In support of the failure to train claim, Henderson merely alleged that a public records request to the county wasn’t answered with copies of policies relating to TASER device use. But the response to a broad public records request is likely to be very different from the production of documents normally required in the civil litigation context. The appellate court held that Henderson failed to allege specific facts as to a “custom or practice of not creating or implementing policies governing deputies. This alone is enough to dispose of Henderson’s failure-to-train claim.” Simply claiming there was no policy isn’t enough. Moreover, Henderson admitted Officer Garduno was trained in TASER device use by the Texas Commission on Law Enforcement and Henderson failed to show that the training did not address the constitutional use of electronic control devices.
Finally, Henderson did not plausibly allege that any failure to train constituted deliberate indifference. Henderson did not show a pattern of similar constitutional violations by untrained officers. Note: There is a very narrow and rare exception to the requirement of showing a pattern, but it just wouldn’t work in this case.
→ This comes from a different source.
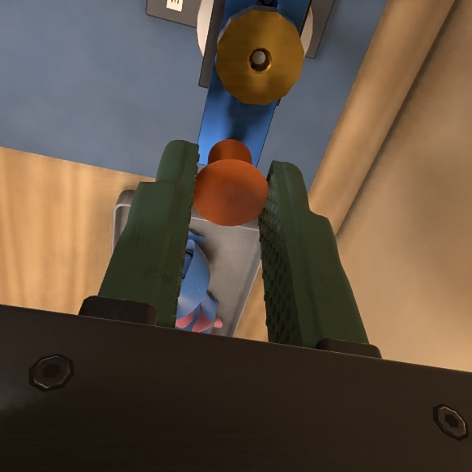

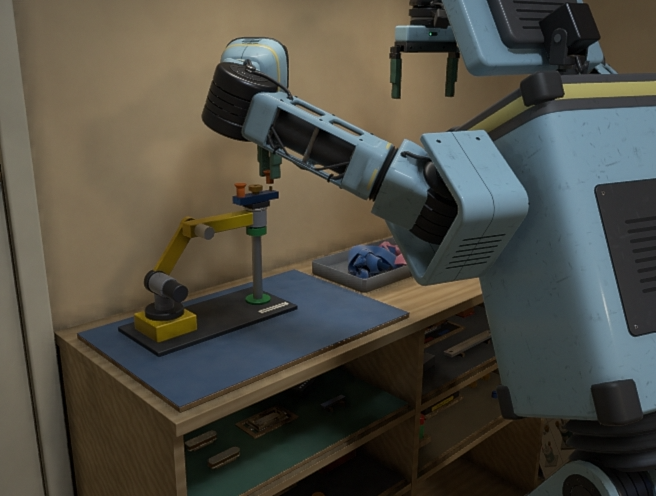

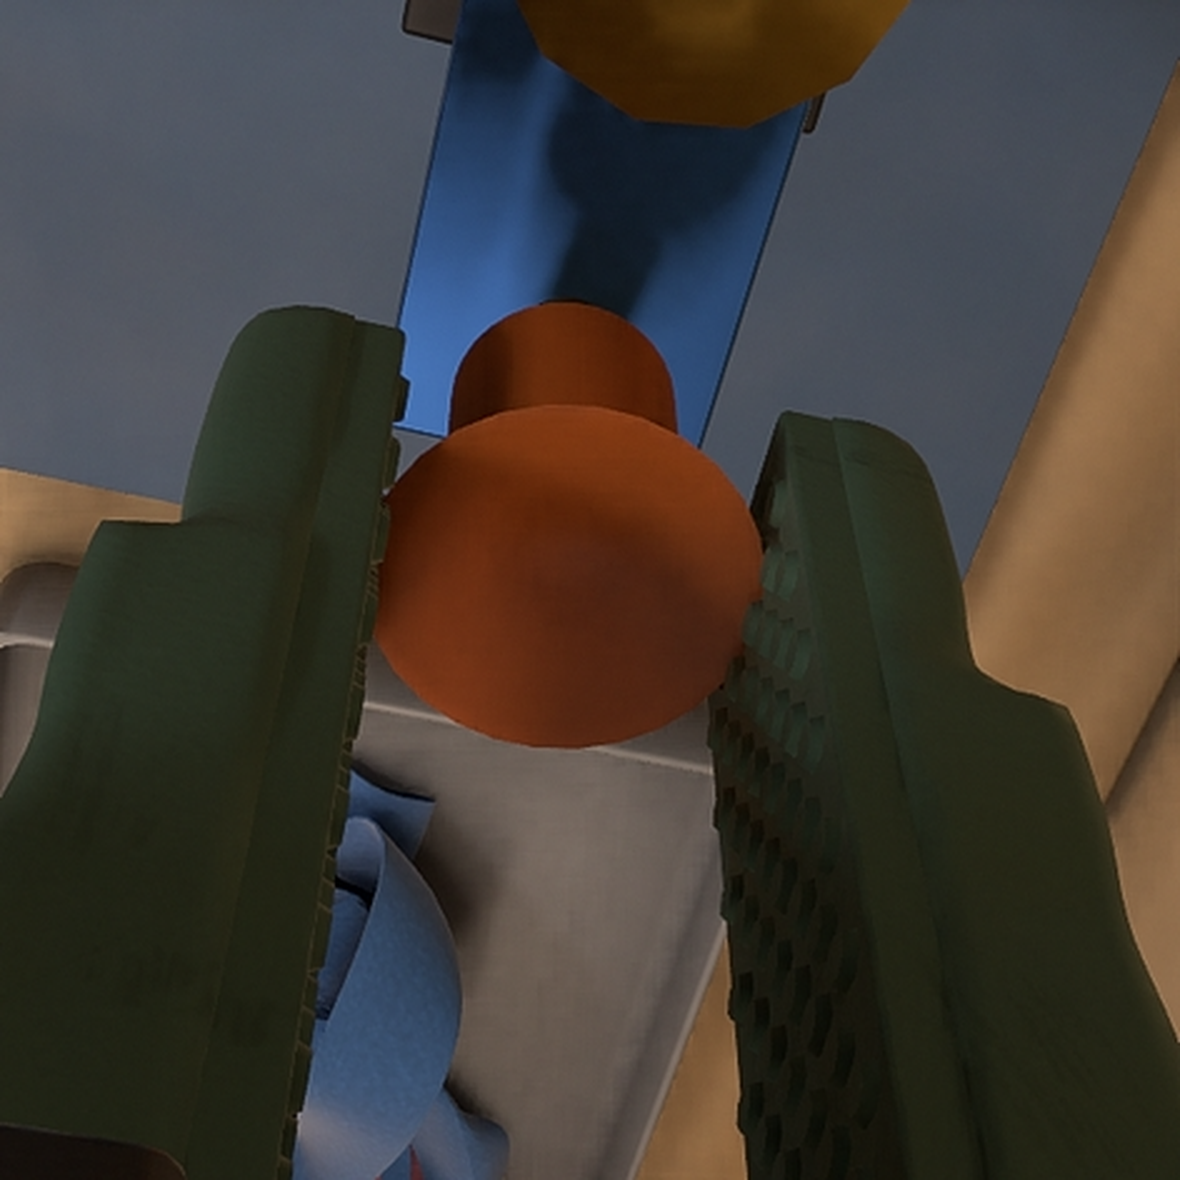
The appellate court easily held that qualified immunity was appropriate. Henderson admittedly ran from officers, then stopped suddenly and turned toward Officer Garduno. “Garduno made the split-second decision to deploy his taser after Henderson had led him on a long chase by car and by foot and was still unrestrained,” the court noted. Henderson moved his arms in a manner that suggested to Officer Garduno he was reaching for a weapon. The use of the TASER device in those circumstances was proper.